0:38Um, and I want to be clear like I am pretty biased, right? So, I think Spark is going to apply in a lot of situations in part because I would like you to buy several copies of my books. Um, right.
0:50I've worked on it for about a decade. I have tattoos from my from my books about
0:56Spark and like that that really sort of gives you an idea of my bias here. Um, another thing that I think sort of matters is I've tended to work at very large companies with fight health insurance sort of being an exception. Uh although we're a small company, we still have really massive data. It turns out there are a huge number of health
1:15insurance denials out there. Um arguably too big to fit on a single machine. So you know that that is a pretty good application of Spark. But you know uh not everyone is going to be working at that same scale and it's completely valid, right? If your analytics happen to fit in memory, this is fantastic, right? The other thing I tend to write
1:35Python and Scala code. I love those languages. If you don't like working in Python or Scala or Java, right, like that's that's something to keep in mind.

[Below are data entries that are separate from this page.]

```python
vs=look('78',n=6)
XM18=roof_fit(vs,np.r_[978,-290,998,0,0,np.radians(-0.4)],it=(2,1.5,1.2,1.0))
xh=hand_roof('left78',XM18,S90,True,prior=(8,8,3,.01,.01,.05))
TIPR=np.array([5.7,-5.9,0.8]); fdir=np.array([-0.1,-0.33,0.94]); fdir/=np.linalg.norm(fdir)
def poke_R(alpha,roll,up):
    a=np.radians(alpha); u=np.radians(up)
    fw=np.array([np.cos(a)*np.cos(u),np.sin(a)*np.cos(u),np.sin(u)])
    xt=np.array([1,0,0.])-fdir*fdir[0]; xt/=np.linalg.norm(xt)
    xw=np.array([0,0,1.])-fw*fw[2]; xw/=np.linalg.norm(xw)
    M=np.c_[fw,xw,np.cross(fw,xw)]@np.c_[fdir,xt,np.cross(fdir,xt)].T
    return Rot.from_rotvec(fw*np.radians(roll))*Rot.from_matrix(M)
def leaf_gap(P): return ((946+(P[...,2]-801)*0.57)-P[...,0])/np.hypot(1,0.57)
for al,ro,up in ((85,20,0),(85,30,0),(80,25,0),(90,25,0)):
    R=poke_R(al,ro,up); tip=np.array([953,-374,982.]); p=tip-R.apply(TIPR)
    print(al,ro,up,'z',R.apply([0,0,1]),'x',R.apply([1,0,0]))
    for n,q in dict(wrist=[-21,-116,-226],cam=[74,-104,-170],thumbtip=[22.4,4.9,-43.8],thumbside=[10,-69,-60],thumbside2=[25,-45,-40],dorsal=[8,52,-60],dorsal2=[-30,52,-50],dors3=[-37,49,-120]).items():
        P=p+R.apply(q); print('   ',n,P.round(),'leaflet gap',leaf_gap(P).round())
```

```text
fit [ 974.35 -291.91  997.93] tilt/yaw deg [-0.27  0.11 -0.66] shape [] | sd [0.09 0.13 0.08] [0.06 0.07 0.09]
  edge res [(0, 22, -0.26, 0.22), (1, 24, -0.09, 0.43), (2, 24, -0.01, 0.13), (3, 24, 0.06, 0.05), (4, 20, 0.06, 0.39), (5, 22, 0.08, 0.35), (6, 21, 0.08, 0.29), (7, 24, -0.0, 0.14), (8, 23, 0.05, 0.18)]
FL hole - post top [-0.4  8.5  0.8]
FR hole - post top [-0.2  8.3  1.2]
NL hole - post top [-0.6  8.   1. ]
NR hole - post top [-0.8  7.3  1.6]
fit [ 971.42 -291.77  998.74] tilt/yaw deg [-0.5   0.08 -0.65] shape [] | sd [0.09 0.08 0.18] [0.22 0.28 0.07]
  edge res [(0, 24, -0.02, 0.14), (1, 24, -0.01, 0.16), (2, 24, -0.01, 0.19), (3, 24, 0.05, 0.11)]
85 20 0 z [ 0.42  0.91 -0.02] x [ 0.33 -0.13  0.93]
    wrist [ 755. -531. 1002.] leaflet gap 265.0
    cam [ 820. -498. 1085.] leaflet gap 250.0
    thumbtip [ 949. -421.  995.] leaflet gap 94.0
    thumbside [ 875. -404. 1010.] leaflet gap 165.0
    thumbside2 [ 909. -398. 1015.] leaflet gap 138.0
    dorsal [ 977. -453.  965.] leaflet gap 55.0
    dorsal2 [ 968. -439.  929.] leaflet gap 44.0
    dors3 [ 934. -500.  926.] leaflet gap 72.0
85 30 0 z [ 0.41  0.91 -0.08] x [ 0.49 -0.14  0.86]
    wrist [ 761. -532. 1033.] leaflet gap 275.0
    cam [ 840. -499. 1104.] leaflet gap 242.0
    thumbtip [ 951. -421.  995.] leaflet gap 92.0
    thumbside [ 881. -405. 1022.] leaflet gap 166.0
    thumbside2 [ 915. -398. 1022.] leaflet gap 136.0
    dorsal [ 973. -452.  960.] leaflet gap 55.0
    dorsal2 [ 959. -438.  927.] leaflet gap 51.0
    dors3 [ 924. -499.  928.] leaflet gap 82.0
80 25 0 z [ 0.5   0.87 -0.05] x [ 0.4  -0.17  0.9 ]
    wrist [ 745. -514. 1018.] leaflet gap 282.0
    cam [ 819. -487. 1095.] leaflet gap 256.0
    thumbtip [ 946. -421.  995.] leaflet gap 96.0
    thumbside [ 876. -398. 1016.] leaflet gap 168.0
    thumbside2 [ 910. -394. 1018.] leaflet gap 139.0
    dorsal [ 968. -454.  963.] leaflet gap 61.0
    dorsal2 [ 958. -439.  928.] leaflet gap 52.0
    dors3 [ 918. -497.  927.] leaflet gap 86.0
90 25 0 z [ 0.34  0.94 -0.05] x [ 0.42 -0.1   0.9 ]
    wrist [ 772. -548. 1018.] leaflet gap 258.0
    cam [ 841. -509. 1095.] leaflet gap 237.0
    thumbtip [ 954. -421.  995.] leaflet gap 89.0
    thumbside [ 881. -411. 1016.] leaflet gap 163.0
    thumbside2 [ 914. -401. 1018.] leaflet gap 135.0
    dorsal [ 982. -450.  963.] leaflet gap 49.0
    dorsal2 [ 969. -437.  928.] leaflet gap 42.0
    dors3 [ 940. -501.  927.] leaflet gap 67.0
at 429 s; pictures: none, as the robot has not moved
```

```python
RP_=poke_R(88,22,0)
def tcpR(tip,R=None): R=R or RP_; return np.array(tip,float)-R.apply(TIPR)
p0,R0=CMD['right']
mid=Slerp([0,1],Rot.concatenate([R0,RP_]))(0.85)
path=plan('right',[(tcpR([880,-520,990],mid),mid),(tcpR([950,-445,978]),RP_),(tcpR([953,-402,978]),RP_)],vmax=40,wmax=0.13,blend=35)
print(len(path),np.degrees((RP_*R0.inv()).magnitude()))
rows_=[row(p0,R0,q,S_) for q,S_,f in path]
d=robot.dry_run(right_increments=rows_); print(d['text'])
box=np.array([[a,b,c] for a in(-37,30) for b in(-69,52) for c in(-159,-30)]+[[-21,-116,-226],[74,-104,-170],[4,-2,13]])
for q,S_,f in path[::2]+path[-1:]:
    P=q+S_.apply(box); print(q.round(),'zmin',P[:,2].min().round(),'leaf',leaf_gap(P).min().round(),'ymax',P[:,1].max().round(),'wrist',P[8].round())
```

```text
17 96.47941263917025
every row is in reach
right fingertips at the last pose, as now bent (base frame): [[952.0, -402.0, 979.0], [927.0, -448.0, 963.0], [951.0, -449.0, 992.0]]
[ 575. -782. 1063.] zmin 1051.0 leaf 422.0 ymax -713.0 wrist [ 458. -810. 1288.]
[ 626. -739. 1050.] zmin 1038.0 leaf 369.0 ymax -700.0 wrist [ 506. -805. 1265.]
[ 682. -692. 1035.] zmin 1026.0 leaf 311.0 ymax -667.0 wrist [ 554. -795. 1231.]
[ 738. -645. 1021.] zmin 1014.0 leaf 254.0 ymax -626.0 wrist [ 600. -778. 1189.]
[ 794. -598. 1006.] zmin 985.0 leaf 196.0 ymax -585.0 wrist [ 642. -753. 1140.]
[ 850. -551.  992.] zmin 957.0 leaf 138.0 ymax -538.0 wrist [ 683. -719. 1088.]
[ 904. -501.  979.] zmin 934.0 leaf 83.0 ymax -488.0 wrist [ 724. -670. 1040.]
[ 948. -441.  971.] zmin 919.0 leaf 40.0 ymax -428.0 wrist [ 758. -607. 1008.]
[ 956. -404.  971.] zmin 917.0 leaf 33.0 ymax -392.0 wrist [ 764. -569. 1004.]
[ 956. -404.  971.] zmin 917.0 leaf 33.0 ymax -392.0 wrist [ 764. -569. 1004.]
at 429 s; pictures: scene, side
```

1:45Spark is really good in Python and Scala and we do have new APIs through Spark Connect for other languages, but it's not as good in experience, right? Um the other thing is like you know work on things that are pretty close to to big data. Um, so this talk is about why not to use Spark, but we are going to start
2:05with a little bit of the why. Um, and here's a cloud that you cannot run Spark on. I did try. Um, turns out at Electric Daisy Carnival, they do not like it when you try and deploy uh software to their lights. Um, okay, cool. So, you know,
2:23the first reason to use Spark is when your data is just too big to fit in memory, right? And what does too big to fit in memory mean, right? Like one option is I can't open it in Excel. I would say probably not yet big data but a good starting point. If you can open it in Excel probably, you know,
2:41don't use spark some exceptions. If you can open it in pandas, that's also probably going to be a lot easier, right? Similarly, if you can work in mother duck, it's going to be a lot easier when it's on a single machine.
2:52But if it's not going to fit on a single machine, this is probably a good sign that it might be time to use Spark.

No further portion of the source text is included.